Perhaps, given the chance, the encounter could have progressed. When I was younger, believing that every avenue needed to be explored, it probably would have.  Perhaps numbers would have been exchanged.  A call here.  A text there.  Trying too hard to make something happen when it could have been left as a nice random exchange.  Perhaps I would have tried to make him like me because the more men wanted me, the more of a woman it made me feel like.  I was never a flirt, but that didn’t mean I that I didn’t sometimes wonder if the amount of attention received meant that one was a better woman than another.  Those thoughts always flew away as quickly as they came however.

There were always more interesting things I wanted to do and learn.

There were people I wanted to meet and know; their stories, their lives.

And in these explorations, and doing things, I am too learning that the expression of femininity might not be limited to the late night trysts you have with a man in darkness.  If it is, I want more than that.  Perhaps I am old fashioned, but I am learning that femininity is more than looking like a stereotype of what the average male wants you to look like.  It is not the long hair, or the diets, or the oh so flirty way you say his name as you saunter towards him.  It is less than that, and it is more than that.

It is about how you feel.

I am in my feminine when I am bathed in sweat, dancing between the postures.  When I have spent a day in spandex, or elbow deep in numbers trying to find that missing link in the counting.  I am there as I sit here in my towel, exploring these thoughts.  When I am the shoulder to cry on, the teacher, the best friend, the sister, the daughter and even when I am cracking the whip.  I am in it as I sink in the bath at the end of the day, and I am in it as I haul a box across the way.  I am in it in my anger, frustration, sadness, disappointment, happiness, joy.  It is there when in my interactions, when I speak, touch, listen, and love.  It is in, and a part of me and no person has a right to say that I am not honouring it by not feeding my base desires.

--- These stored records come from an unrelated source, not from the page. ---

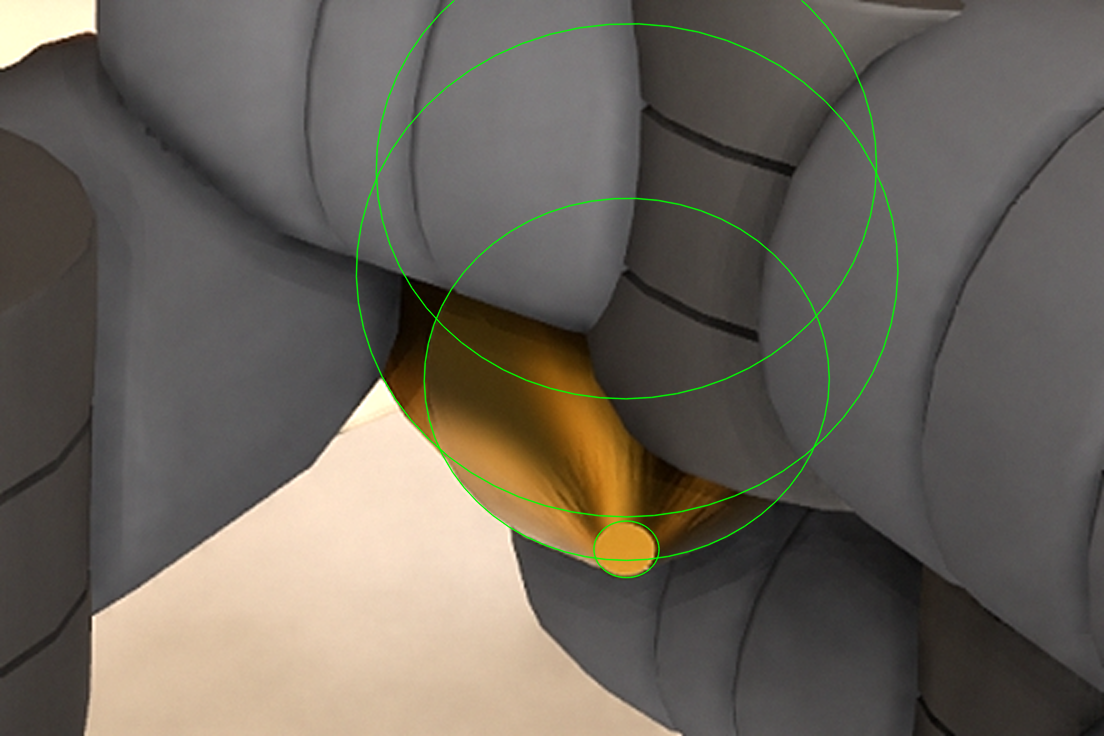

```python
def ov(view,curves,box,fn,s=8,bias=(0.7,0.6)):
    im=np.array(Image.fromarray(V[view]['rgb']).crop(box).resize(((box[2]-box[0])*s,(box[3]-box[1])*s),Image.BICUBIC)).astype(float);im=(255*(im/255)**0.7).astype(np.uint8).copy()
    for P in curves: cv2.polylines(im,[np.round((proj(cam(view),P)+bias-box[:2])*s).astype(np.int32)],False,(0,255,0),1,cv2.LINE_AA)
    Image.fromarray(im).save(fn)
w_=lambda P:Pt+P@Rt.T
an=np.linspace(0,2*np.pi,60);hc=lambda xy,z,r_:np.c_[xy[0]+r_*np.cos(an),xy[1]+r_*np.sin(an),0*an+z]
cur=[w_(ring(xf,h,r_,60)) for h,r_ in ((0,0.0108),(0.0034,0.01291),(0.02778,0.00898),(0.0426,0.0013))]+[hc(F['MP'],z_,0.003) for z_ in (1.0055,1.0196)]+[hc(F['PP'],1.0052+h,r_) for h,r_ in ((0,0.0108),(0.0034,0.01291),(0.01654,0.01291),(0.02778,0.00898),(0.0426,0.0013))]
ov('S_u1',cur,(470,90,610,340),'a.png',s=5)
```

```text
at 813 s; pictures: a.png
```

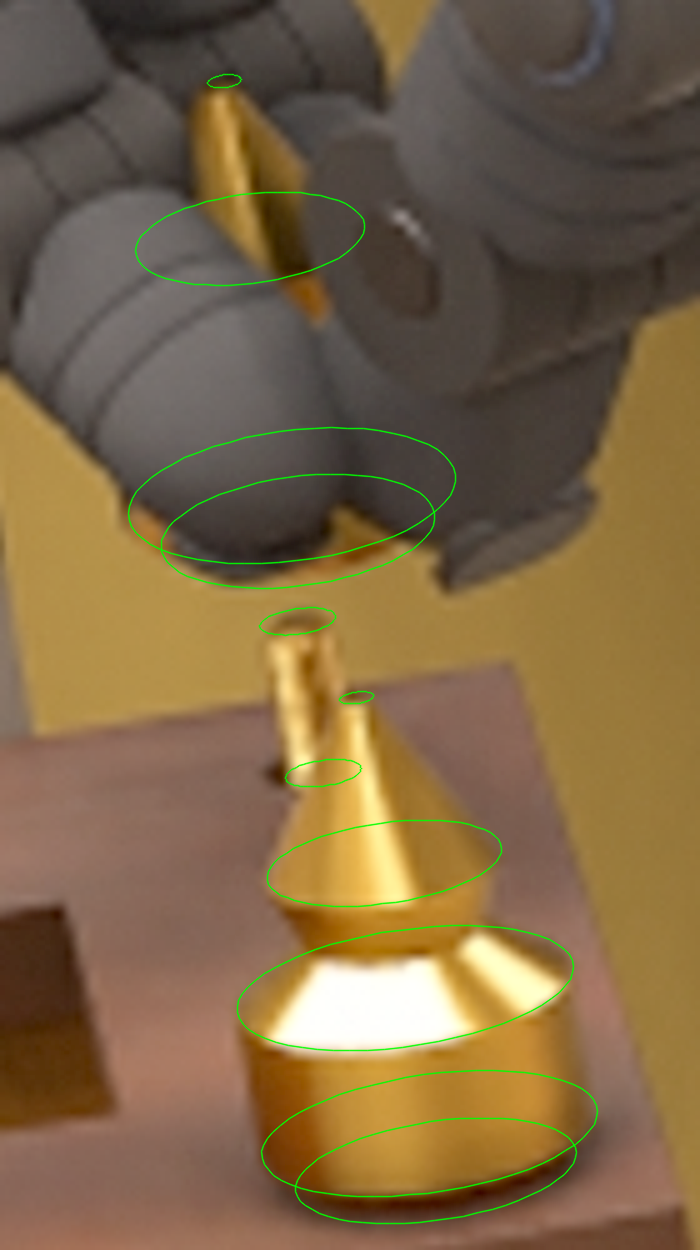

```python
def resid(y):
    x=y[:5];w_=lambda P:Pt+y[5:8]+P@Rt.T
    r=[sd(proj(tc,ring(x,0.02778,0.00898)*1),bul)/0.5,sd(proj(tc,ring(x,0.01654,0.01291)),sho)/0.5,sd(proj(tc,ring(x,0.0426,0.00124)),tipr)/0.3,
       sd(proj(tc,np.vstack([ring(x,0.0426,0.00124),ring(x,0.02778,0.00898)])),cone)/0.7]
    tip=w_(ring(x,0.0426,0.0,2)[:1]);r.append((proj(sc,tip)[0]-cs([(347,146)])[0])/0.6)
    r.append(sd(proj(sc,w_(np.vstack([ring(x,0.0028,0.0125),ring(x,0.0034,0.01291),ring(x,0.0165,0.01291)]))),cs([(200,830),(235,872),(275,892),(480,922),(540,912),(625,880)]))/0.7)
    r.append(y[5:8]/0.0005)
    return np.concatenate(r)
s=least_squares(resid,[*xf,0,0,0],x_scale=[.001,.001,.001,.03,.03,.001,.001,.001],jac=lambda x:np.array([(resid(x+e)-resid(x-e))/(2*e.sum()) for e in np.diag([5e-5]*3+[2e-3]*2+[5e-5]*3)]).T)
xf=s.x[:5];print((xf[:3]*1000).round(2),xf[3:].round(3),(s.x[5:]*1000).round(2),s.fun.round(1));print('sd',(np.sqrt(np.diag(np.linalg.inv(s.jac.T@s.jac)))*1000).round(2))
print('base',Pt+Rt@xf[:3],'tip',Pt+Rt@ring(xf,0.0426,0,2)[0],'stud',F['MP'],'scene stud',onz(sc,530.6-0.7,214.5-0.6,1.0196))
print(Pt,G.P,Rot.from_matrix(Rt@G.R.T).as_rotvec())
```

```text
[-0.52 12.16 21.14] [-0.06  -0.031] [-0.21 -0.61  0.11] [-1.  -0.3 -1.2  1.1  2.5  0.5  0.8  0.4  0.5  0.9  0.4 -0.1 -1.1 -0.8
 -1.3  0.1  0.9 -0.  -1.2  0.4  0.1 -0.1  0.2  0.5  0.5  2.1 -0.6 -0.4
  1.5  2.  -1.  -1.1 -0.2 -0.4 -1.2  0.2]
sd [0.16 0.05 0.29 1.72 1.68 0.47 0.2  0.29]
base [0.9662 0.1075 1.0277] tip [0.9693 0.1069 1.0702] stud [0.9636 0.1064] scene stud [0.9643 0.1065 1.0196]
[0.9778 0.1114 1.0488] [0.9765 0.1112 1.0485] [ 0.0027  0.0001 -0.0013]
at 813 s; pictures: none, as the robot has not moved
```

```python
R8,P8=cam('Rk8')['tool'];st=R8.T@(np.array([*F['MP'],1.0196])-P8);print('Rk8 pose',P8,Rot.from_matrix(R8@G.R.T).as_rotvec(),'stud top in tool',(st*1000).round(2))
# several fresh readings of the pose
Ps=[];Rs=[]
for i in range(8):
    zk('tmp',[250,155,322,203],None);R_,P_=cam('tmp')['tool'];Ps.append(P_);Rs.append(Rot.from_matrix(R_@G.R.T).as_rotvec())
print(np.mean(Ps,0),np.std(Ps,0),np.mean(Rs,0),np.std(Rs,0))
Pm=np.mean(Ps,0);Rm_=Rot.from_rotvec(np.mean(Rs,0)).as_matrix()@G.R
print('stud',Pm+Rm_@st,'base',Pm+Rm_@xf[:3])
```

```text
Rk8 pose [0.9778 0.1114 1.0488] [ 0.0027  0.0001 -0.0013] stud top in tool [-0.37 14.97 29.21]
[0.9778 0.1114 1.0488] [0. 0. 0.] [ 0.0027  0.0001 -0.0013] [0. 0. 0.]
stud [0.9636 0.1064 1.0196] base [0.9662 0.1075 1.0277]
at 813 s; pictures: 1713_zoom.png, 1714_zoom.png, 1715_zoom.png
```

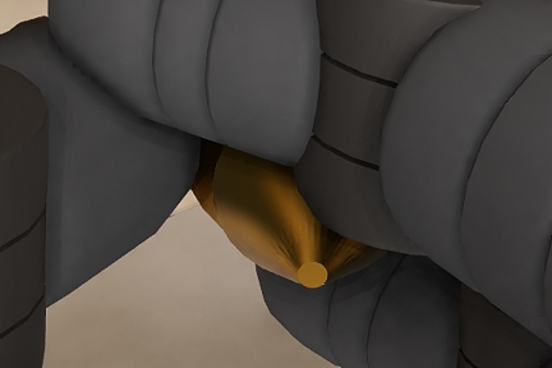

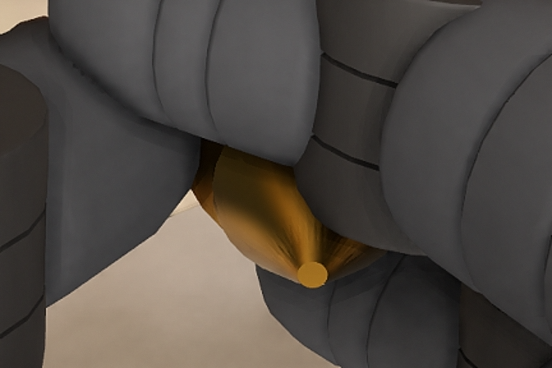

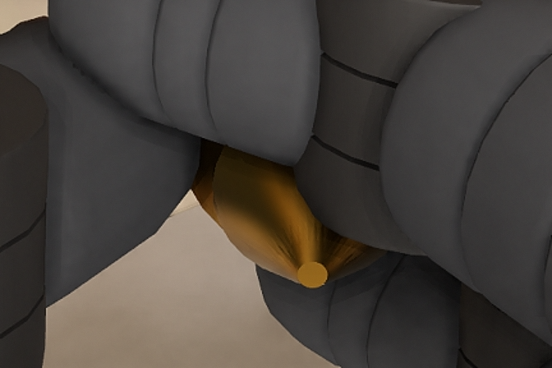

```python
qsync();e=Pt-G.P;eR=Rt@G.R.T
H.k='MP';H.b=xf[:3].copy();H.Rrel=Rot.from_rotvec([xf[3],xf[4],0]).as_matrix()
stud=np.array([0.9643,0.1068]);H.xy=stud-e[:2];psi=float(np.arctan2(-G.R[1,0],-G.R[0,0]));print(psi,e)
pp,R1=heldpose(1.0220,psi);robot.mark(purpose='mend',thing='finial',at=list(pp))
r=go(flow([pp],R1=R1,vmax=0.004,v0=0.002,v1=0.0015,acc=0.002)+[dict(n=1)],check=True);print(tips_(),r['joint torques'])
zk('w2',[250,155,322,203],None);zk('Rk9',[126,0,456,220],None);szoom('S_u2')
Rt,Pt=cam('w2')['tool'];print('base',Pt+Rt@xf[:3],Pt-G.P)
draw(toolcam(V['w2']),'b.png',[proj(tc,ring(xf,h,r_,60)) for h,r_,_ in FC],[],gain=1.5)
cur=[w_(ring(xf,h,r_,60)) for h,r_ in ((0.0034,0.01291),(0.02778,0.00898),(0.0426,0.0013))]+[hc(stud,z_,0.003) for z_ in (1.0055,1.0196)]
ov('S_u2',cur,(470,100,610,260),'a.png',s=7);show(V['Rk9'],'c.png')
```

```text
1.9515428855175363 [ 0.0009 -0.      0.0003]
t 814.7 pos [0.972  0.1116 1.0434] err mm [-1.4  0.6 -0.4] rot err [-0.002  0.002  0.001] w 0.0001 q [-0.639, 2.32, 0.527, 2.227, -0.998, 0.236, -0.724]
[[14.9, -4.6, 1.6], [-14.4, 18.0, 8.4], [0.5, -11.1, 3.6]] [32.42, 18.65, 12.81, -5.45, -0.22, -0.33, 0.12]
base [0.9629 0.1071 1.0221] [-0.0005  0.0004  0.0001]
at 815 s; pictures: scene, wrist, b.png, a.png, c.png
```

And perhaps, my deeper desires are stronger than my base desires.  That desire to be seen as a whole, a person, a friend.  Perhaps my femininity is in wanting to turn things inside out, to stand there emotionally and mentally vulnerable, to allow him to see me from within and move from there.  Perhaps, in my 33rd year, I am starting to believe that romance is not a roll between the sheets, but conversation and deep friendships instead, and that as a woman, I owe myself this right to hold any part of myself back until I feel completely ready to share it.

Perhaps, I am learning that instead of jumping into the arms of a random person who is attracted to me on sight, I would rather be with the person who knows me.  Perhaps, right now, my femininity is expressing itself in the ability to let go of instant gratification, slow it down, appreciate the journey and just allow space for things to happen.